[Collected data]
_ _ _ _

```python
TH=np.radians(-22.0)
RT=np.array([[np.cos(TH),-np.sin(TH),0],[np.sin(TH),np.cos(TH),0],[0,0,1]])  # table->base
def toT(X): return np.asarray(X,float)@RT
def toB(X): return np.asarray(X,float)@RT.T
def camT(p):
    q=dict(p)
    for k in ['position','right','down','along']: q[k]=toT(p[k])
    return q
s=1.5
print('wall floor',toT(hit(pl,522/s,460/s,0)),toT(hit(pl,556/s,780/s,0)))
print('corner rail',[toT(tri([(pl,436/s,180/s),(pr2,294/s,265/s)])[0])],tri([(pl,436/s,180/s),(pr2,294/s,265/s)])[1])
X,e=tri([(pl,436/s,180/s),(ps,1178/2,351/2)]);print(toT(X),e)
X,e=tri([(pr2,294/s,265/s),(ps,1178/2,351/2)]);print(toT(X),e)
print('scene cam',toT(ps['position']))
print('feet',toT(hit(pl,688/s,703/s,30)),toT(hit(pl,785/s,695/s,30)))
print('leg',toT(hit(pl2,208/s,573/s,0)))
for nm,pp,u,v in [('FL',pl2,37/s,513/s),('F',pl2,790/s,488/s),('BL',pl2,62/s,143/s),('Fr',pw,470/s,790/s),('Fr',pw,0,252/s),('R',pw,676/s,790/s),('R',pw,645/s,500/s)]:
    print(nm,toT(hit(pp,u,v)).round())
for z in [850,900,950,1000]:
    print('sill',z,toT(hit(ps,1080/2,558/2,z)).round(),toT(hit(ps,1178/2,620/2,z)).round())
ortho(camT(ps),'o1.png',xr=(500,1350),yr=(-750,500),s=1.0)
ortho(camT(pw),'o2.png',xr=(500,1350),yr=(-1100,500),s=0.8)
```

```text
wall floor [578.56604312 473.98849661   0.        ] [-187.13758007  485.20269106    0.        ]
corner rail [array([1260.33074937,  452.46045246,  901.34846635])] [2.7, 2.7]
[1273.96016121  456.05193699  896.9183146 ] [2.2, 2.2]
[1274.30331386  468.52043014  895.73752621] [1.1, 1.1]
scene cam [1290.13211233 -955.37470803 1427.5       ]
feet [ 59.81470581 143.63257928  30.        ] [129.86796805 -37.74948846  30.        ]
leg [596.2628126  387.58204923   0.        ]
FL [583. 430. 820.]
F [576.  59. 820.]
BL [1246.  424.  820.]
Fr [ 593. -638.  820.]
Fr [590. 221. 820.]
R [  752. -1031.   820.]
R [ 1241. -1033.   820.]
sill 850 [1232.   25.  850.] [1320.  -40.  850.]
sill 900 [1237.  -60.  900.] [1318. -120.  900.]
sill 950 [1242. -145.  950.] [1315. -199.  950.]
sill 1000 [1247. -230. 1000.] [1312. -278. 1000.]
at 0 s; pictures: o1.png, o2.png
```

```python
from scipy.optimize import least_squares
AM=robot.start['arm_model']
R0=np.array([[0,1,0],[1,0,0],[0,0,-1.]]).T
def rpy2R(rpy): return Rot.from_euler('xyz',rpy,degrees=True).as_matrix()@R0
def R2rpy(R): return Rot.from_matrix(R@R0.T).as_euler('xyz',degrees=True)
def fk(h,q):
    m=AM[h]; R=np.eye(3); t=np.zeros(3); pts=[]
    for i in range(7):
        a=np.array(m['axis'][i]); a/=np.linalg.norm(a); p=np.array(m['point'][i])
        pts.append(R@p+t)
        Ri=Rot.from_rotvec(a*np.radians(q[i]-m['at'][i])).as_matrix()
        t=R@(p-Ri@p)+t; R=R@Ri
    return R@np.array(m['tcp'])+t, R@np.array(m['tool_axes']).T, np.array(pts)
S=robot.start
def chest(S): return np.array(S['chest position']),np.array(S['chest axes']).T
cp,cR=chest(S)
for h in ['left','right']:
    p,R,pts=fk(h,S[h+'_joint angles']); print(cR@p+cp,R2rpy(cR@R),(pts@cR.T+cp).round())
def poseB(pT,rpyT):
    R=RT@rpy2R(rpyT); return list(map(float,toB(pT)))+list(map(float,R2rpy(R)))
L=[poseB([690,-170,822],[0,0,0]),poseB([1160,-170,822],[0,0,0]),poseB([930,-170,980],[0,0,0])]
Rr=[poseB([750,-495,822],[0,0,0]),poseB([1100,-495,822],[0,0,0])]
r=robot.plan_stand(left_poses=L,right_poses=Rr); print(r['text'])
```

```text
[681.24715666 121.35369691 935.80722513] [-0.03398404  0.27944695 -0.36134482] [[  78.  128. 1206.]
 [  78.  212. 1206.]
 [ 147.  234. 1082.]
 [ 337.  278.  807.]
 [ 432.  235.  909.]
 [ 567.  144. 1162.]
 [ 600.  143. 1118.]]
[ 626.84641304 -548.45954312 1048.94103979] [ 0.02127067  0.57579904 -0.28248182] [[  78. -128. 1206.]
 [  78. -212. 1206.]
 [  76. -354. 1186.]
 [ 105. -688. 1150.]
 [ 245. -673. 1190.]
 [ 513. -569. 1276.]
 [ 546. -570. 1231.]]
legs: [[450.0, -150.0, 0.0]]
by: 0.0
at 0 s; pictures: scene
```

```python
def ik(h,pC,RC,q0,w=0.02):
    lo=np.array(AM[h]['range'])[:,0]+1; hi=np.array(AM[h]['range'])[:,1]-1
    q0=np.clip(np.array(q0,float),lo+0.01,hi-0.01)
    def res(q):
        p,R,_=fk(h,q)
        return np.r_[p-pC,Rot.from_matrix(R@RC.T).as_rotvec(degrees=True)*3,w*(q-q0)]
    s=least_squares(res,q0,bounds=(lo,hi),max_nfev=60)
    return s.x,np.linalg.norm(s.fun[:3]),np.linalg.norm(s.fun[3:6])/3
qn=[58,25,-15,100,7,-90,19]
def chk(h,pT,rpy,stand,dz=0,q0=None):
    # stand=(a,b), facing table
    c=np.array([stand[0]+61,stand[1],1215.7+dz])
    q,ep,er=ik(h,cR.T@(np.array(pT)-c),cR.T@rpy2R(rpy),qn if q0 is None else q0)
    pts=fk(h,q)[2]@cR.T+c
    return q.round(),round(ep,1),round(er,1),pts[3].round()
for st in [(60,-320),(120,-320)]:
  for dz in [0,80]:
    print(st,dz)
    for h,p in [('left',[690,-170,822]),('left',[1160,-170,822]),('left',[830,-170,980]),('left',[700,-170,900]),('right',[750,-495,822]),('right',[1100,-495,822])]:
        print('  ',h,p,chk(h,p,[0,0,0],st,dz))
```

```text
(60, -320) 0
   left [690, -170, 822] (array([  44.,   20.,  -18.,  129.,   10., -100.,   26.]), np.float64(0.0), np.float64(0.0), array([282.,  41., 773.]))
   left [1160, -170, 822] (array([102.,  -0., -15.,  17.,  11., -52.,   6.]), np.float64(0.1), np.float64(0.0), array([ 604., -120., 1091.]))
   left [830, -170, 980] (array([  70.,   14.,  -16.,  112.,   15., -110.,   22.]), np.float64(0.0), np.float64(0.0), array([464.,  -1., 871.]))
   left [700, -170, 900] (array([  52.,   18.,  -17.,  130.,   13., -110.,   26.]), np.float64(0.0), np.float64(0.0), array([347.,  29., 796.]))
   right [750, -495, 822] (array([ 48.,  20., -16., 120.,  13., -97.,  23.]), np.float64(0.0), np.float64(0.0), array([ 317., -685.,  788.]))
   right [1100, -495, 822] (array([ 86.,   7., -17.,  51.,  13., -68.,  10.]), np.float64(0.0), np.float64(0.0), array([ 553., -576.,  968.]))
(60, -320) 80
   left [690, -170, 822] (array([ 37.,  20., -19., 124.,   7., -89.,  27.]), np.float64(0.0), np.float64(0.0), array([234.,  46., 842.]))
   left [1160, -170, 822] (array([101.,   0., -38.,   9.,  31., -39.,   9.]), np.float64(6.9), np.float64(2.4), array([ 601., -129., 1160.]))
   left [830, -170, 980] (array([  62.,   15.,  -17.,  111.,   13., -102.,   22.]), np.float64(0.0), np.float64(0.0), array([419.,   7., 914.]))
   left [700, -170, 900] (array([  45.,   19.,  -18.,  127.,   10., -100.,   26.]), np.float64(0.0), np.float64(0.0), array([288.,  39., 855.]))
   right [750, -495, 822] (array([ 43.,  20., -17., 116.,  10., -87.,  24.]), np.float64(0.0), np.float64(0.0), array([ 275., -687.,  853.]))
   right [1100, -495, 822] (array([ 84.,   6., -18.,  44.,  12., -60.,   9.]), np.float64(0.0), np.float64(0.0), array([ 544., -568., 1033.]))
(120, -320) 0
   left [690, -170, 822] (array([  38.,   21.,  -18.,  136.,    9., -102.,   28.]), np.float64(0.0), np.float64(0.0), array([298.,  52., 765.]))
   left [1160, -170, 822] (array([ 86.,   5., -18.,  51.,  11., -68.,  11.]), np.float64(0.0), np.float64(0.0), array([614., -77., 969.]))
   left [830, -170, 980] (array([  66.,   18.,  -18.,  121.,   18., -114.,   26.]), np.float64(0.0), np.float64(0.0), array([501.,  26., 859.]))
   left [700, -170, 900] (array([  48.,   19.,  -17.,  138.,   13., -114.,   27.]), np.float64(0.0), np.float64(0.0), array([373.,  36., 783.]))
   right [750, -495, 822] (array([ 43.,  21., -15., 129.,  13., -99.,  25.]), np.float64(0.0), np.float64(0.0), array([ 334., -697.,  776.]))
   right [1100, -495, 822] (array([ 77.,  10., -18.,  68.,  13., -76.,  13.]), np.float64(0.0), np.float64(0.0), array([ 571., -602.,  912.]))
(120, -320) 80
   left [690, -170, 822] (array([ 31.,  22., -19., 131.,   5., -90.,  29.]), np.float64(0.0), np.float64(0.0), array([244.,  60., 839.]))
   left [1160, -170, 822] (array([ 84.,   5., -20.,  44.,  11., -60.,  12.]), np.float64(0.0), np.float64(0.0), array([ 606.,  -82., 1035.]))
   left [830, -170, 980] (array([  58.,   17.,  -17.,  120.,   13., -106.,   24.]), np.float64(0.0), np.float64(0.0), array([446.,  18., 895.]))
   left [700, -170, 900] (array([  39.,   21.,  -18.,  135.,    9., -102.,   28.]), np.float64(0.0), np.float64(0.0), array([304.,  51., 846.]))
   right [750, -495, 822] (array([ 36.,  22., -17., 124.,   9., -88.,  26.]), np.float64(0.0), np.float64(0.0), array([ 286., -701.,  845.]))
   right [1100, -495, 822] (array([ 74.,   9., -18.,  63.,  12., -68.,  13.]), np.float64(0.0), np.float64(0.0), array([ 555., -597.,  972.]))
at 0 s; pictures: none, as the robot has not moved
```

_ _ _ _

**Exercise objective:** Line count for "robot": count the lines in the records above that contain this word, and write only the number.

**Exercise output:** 4